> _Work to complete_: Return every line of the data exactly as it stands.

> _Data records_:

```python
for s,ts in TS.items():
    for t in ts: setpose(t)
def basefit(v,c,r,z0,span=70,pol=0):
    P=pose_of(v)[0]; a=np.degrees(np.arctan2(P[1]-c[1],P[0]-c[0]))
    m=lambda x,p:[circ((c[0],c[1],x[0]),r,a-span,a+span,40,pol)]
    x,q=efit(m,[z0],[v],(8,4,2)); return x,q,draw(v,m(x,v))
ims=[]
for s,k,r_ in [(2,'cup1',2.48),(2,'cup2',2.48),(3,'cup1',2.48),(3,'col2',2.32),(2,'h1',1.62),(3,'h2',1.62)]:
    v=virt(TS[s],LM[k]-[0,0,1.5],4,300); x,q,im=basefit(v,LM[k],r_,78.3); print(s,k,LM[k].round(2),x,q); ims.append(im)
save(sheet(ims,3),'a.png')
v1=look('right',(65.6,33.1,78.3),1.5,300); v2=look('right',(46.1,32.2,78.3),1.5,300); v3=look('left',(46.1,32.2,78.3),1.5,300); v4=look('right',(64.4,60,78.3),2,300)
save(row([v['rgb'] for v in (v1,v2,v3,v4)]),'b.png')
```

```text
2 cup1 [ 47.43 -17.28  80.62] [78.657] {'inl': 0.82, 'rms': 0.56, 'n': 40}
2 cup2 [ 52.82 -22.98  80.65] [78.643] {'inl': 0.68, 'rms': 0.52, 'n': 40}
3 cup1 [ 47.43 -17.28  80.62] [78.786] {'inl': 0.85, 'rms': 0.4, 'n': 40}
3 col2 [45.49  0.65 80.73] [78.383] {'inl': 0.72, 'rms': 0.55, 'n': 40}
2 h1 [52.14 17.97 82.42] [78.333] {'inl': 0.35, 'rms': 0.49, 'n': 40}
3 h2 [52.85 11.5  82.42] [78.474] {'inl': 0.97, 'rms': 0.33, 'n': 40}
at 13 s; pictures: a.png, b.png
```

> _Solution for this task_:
```python
for s,ts in TS.items():
    for t in ts: setpose(t)
def basefit(v,c,r,z0,span=70,pol=0):
    P=pose_of(v)[0]; a=np.degrees(np.arctan2(P[1]-c[1],P[0]-c[0]))
    m=lambda x,p:[circ((c[0],c[1],x[0]),r,a-span,a+span,40,pol)]
    x,q=efit(m,[z0],[v],(8,4,2)); return x,q,draw(v,m(x,v))
ims=[]
for s,k,r_ in [(2,'cup1',2.48),(2,'cup2',2.48),(3,'cup1',2.48),(3,'col2',2.32),(2,'h1',1.62),(3,'h2',1.62)]:
    v=virt(TS[s],LM[k]-[0,0,1.5],4,300); x,q,im=basefit(v,LM[k],r_,78.3); print(s,k,LM[k].round(2),x,q); ims.append(im)
save(sheet(ims,3),'a.png')
v1=look('right',(65.6,33.1,78.3),1.5,300); v2=look('right',(46.1,32.2,78.3),1.5,300); v3=look('left',(46.1,32.2,78.3),1.5,300); v4=look('right',(64.4,60,78.3),2,300)
save(row([v['rgb'] for v in (v1,v2,v3,v4)]),'b.png')
```

```text
2 cup1 [ 47.43 -17.28  80.62] [78.657] {'inl': 0.82, 'rms': 0.56, 'n': 40}
2 cup2 [ 52.82 -22.98  80.65] [78.643] {'inl': 0.68, 'rms': 0.52, 'n': 40}
3 cup1 [ 47.43 -17.28  80.62] [78.786] {'inl': 0.85, 'rms': 0.4, 'n': 40}
3 col2 [45.49  0.65 80.73] [78.383] {'inl': 0.72, 'rms': 0.55, 'n': 40}
2 h1 [52.14 17.97 82.42] [78.333] {'inl': 0.35, 'rms': 0.49, 'n': 40}
3 h2 [52.85 11.5  82.42] [78.474] {'inl': 0.97, 'rms': 0.33, 'n': 40}
at 13 s; pictures: a.png, b.png
```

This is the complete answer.